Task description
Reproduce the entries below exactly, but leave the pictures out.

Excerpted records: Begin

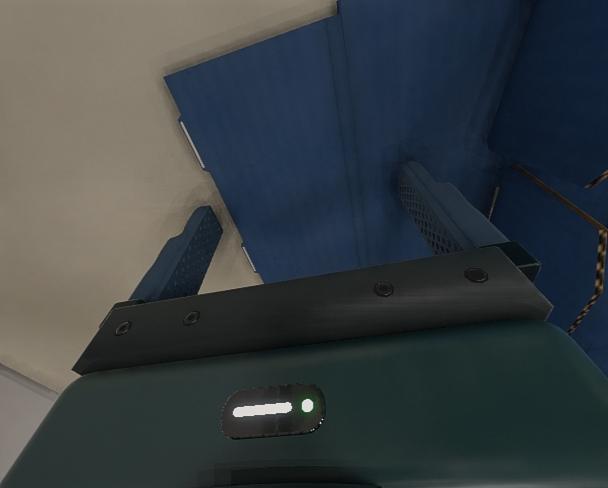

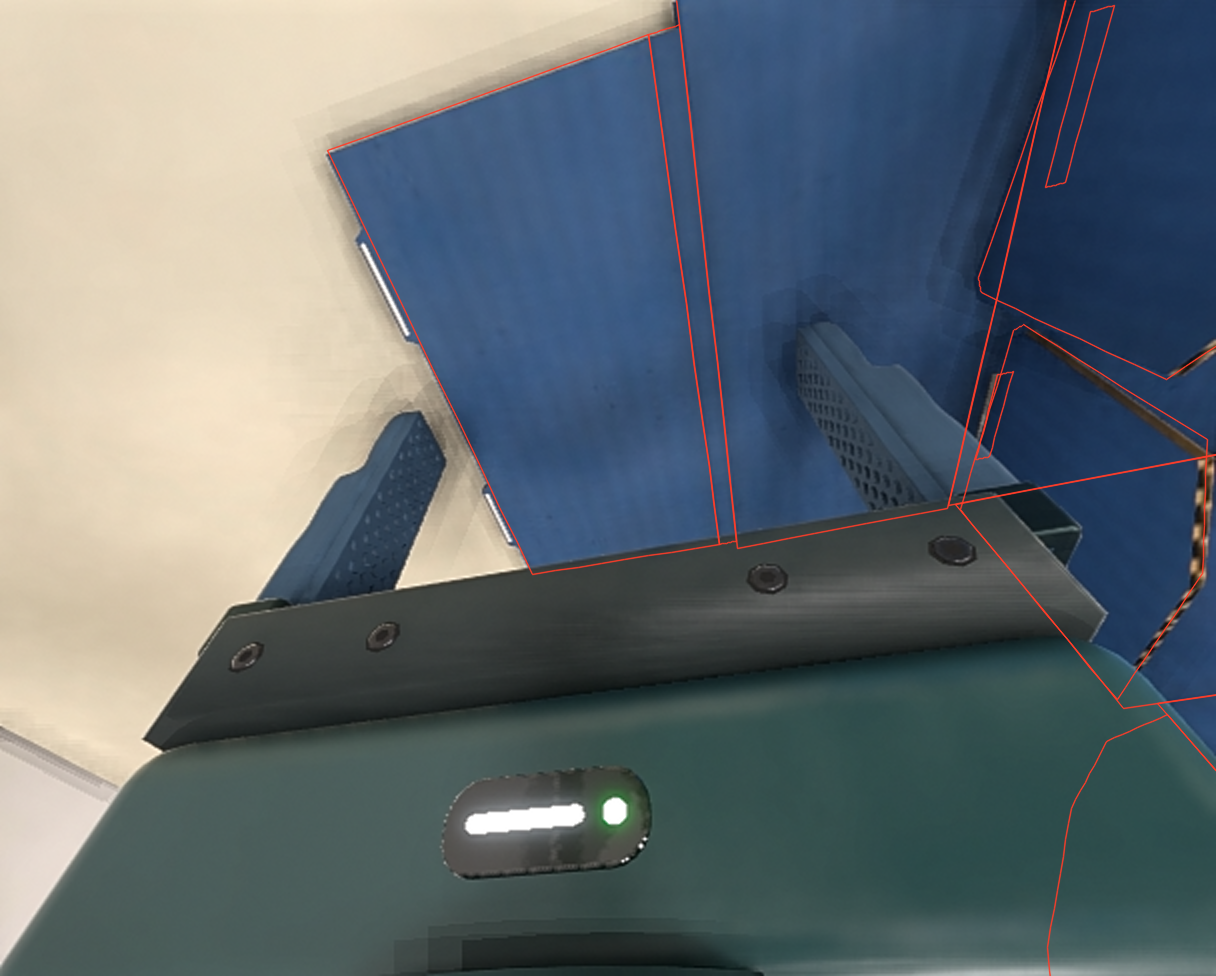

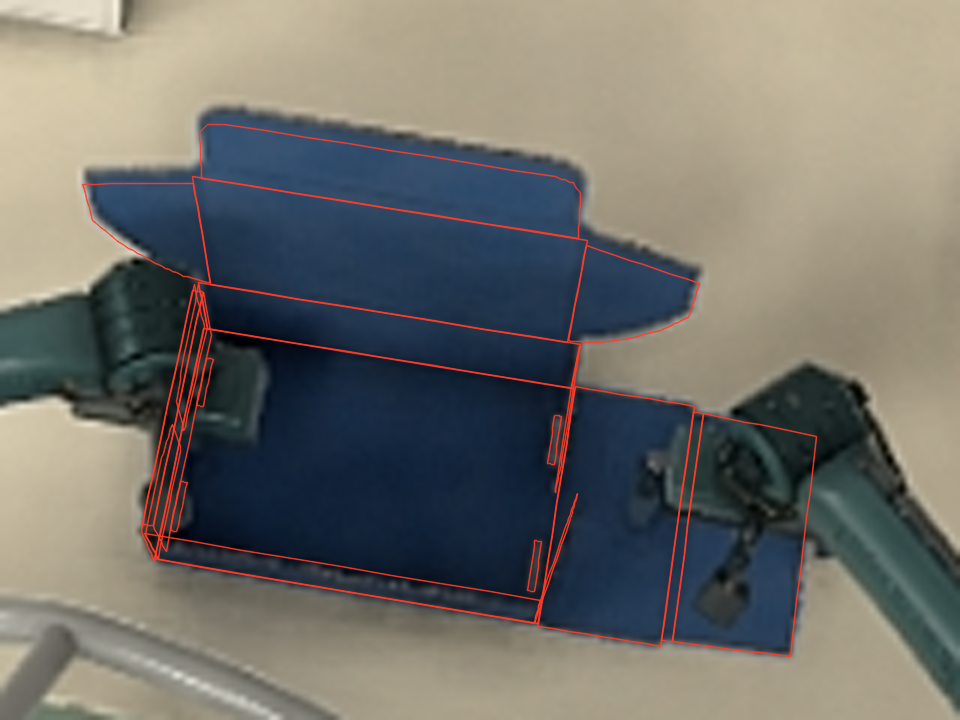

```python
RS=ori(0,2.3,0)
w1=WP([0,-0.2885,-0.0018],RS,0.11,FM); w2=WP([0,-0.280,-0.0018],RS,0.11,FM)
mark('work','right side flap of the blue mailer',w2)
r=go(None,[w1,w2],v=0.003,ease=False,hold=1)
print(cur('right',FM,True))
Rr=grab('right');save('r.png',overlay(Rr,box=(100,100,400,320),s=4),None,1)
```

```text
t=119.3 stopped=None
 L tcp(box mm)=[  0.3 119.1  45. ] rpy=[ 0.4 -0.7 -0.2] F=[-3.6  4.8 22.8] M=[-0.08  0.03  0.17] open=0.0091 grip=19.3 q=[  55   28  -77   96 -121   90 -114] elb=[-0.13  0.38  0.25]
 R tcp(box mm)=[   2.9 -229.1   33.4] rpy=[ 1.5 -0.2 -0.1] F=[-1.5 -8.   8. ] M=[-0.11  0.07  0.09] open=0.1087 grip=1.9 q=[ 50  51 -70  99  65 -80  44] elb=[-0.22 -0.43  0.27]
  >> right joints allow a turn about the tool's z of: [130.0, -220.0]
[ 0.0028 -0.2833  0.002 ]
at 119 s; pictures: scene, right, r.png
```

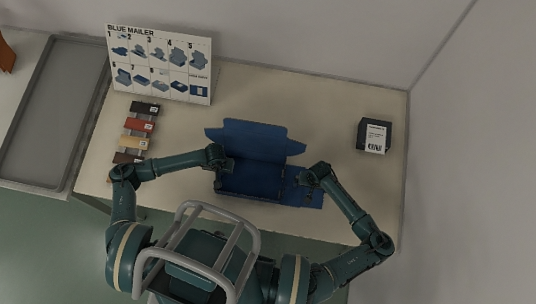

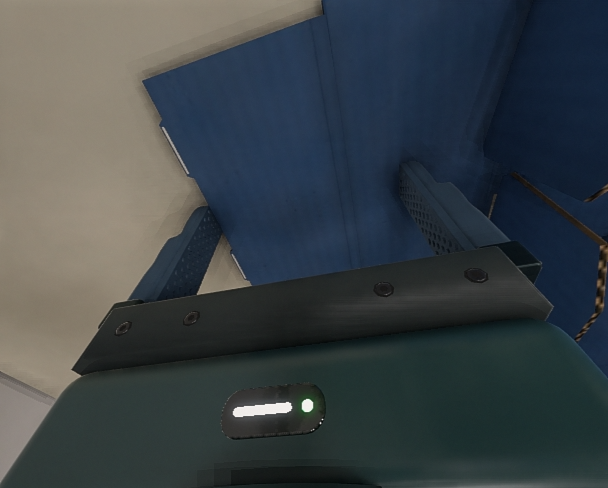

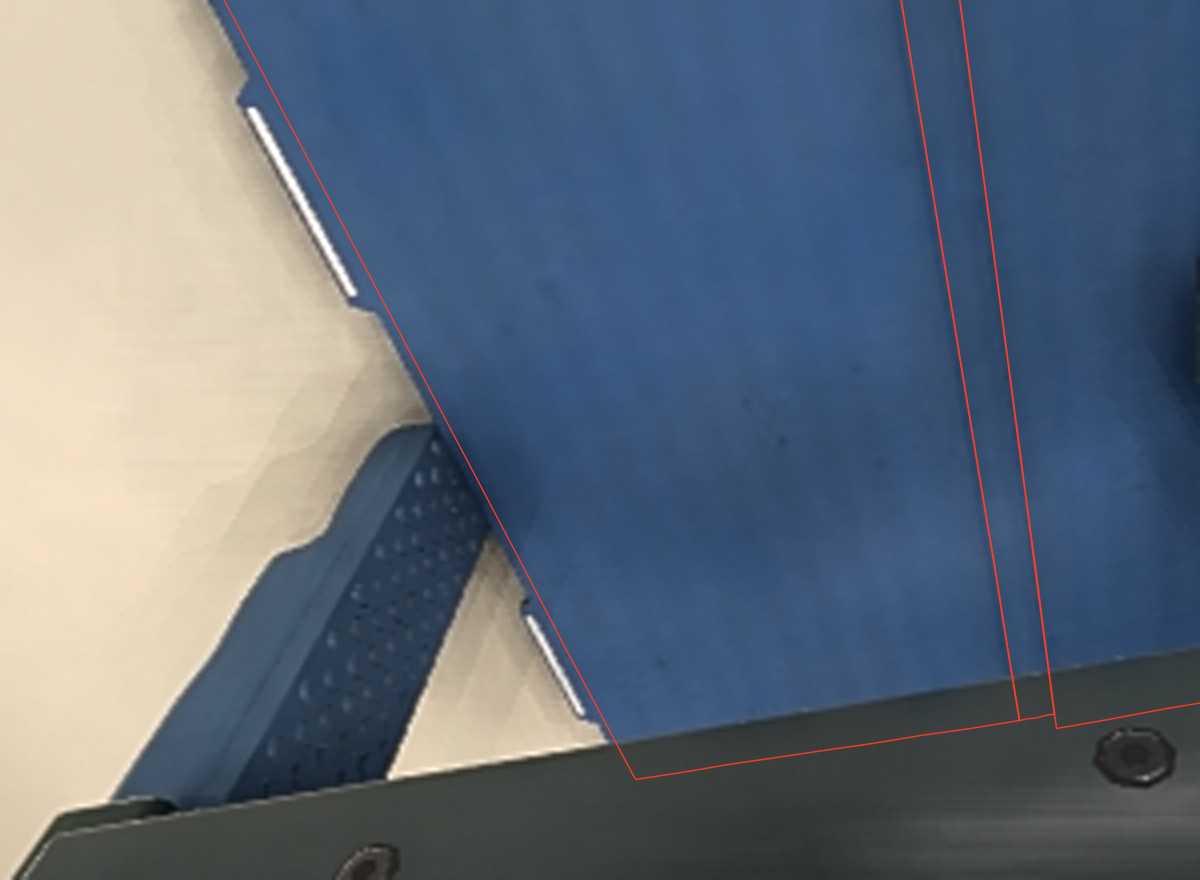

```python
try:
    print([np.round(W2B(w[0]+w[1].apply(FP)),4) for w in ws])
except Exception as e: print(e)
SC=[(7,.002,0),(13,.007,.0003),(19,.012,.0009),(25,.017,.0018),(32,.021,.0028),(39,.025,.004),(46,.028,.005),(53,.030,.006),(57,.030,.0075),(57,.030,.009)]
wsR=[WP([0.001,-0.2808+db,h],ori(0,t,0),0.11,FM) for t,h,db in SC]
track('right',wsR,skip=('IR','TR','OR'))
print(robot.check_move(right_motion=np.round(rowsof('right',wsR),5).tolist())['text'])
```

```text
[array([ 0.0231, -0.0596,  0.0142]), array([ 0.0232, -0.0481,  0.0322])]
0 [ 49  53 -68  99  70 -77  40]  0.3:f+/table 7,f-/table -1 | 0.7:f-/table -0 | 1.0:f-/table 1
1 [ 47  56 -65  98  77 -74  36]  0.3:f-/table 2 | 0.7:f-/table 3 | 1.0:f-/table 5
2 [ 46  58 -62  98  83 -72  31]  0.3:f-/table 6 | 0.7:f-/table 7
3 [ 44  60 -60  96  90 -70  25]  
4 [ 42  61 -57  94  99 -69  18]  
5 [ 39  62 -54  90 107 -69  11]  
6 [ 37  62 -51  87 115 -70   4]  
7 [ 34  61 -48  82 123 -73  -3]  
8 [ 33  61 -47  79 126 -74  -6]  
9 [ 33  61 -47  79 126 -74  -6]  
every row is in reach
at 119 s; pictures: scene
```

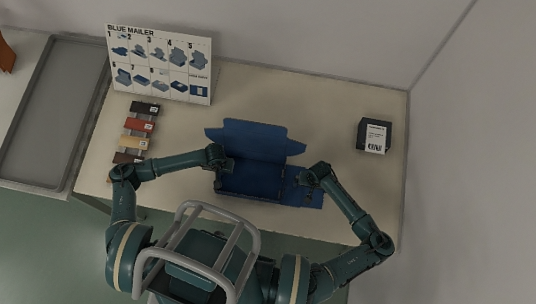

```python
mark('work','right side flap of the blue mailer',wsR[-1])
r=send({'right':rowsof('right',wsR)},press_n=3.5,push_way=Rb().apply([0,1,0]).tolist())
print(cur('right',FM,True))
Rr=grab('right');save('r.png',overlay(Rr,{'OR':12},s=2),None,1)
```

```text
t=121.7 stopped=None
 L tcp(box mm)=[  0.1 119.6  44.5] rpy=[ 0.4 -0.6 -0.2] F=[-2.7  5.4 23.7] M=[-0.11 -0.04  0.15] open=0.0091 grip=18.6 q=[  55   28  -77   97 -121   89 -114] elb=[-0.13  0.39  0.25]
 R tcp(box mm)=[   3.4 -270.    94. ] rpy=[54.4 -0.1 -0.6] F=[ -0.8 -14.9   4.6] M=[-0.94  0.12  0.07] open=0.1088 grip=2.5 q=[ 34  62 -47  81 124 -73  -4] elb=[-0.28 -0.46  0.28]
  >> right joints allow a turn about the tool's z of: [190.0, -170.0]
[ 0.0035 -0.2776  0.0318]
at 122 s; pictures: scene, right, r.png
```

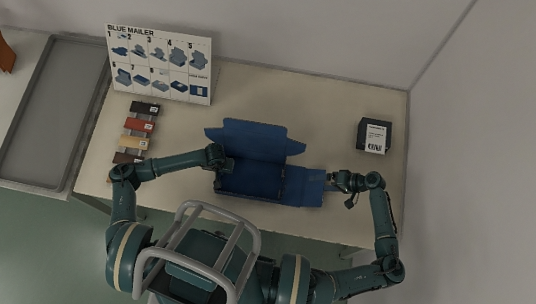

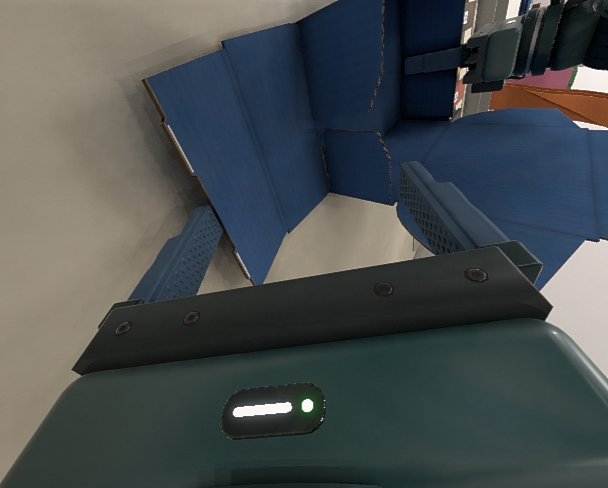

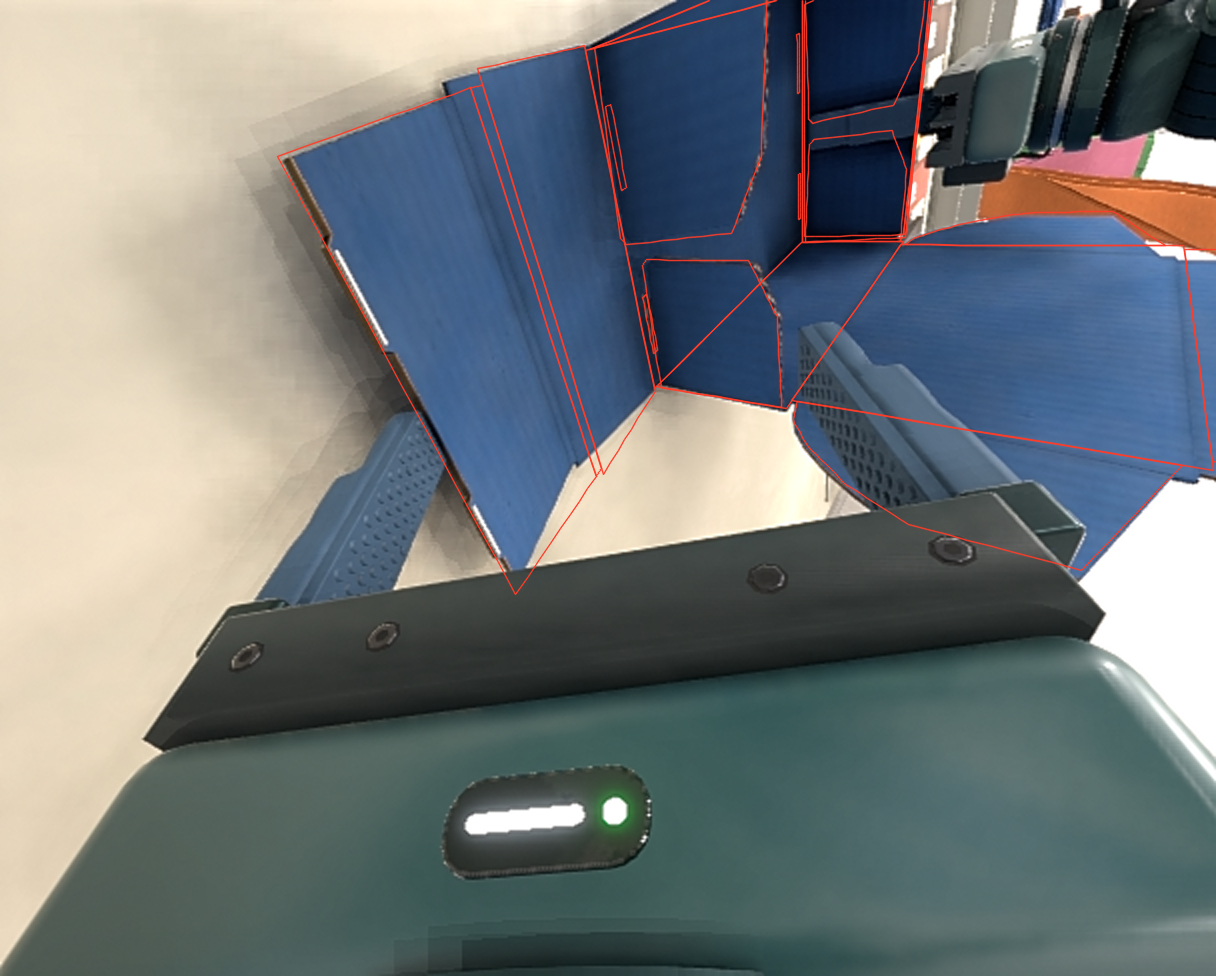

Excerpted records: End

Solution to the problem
```python
RS=ori(0,2.3,0)
w1=WP([0,-0.2885,-0.0018],RS,0.11,FM); w2=WP([0,-0.280,-0.0018],RS,0.11,FM)
mark('work','right side flap of the blue mailer',w2)
r=go(None,[w1,w2],v=0.003,ease=False,hold=1)
print(cur('right',FM,True))
Rr=grab('right');save('r.png',overlay(Rr,box=(100,100,400,320),s=4),None,1)
```

```text
t=119.3 stopped=None
 L tcp(box mm)=[  0.3 119.1  45. ] rpy=[ 0.4 -0.7 -0.2] F=[-3.6  4.8 22.8] M=[-0.08  0.03  0.17] open=0.0091 grip=19.3 q=[  55   28  -77   96 -121   90 -114] elb=[-0.13  0.38  0.25]
 R tcp(box mm)=[   2.9 -229.1   33.4] rpy=[ 1.5 -0.2 -0.1] F=[-1.5 -8.   8. ] M=[-0.11  0.07  0.09] open=0.1087 grip=1.9 q=[ 50  51 -70  99  65 -80  44] elb=[-0.22 -0.43  0.27]
  >> right joints allow a turn about the tool's z of: [130.0, -220.0]
[ 0.0028 -0.2833  0.002 ]
at 119 s; pictures: scene, right, r.png
```




```python
try:
    print([np.round(W2B(w[0]+w[1].apply(FP)),4) for w in ws])
except Exception as e: print(e)
SC=[(7,.002,0),(13,.007,.0003),(19,.012,.0009),(25,.017,.0018),(32,.021,.0028),(39,.025,.004),(46,.028,.005),(53,.030,.006),(57,.030,.0075),(57,.030,.009)]
wsR=[WP([0.001,-0.2808+db,h],ori(0,t,0),0.11,FM) for t,h,db in SC]
track('right',wsR,skip=('IR','TR','OR'))
print(robot.check_move(right_motion=np.round(rowsof('right',wsR),5).tolist())['text'])
```

```text
[array([ 0.0231, -0.0596,  0.0142]), array([ 0.0232, -0.0481,  0.0322])]
0 [ 49  53 -68  99  70 -77  40]  0.3:f+/table 7,f-/table -1 | 0.7:f-/table -0 | 1.0:f-/table 1
1 [ 47  56 -65  98  77 -74  36]  0.3:f-/table 2 | 0.7:f-/table 3 | 1.0:f-/table 5
2 [ 46  58 -62  98  83 -72  31]  0.3:f-/table 6 | 0.7:f-/table 7
3 [ 44  60 -60  96  90 -70  25]  
4 [ 42  61 -57  94  99 -69  18]  
5 [ 39  62 -54  90 107 -69  11]  
6 [ 37  62 -51  87 115 -70   4]  
7 [ 34  61 -48  82 123 -73  -3]  
8 [ 33  61 -47  79 126 -74  -6]  
9 [ 33  61 -47  79 126 -74  -6]  
every row is in reach
at 119 s; pictures: scene
```


```python
mark('work','right side flap of the blue mailer',wsR[-1])
r=send({'right':rowsof('right',wsR)},press_n=3.5,push_way=Rb().apply([0,1,0]).tolist())
print(cur('right',FM,True))
Rr=grab('right');save('r.png',overlay(Rr,{'OR':12},s=2),None,1)
```

```text
t=121.7 stopped=None
 L tcp(box mm)=[  0.1 119.6  44.5] rpy=[ 0.4 -0.6 -0.2] F=[-2.7  5.4 23.7] M=[-0.11 -0.04  0.15] open=0.0091 grip=18.6 q=[  55   28  -77   97 -121   89 -114] elb=[-0.13  0.39  0.25]
 R tcp(box mm)=[   3.4 -270.    94. ] rpy=[54.4 -0.1 -0.6] F=[ -0.8 -14.9   4.6] M=[-0.94  0.12  0.07] open=0.1088 grip=2.5 q=[ 34  62 -47  81 124 -73  -4] elb=[-0.28 -0.46  0.28]
  >> right joints allow a turn about the tool's z of: [190.0, -170.0]
[ 0.0035 -0.2776  0.0318]
at 122 s; pictures: scene, right, r.png
```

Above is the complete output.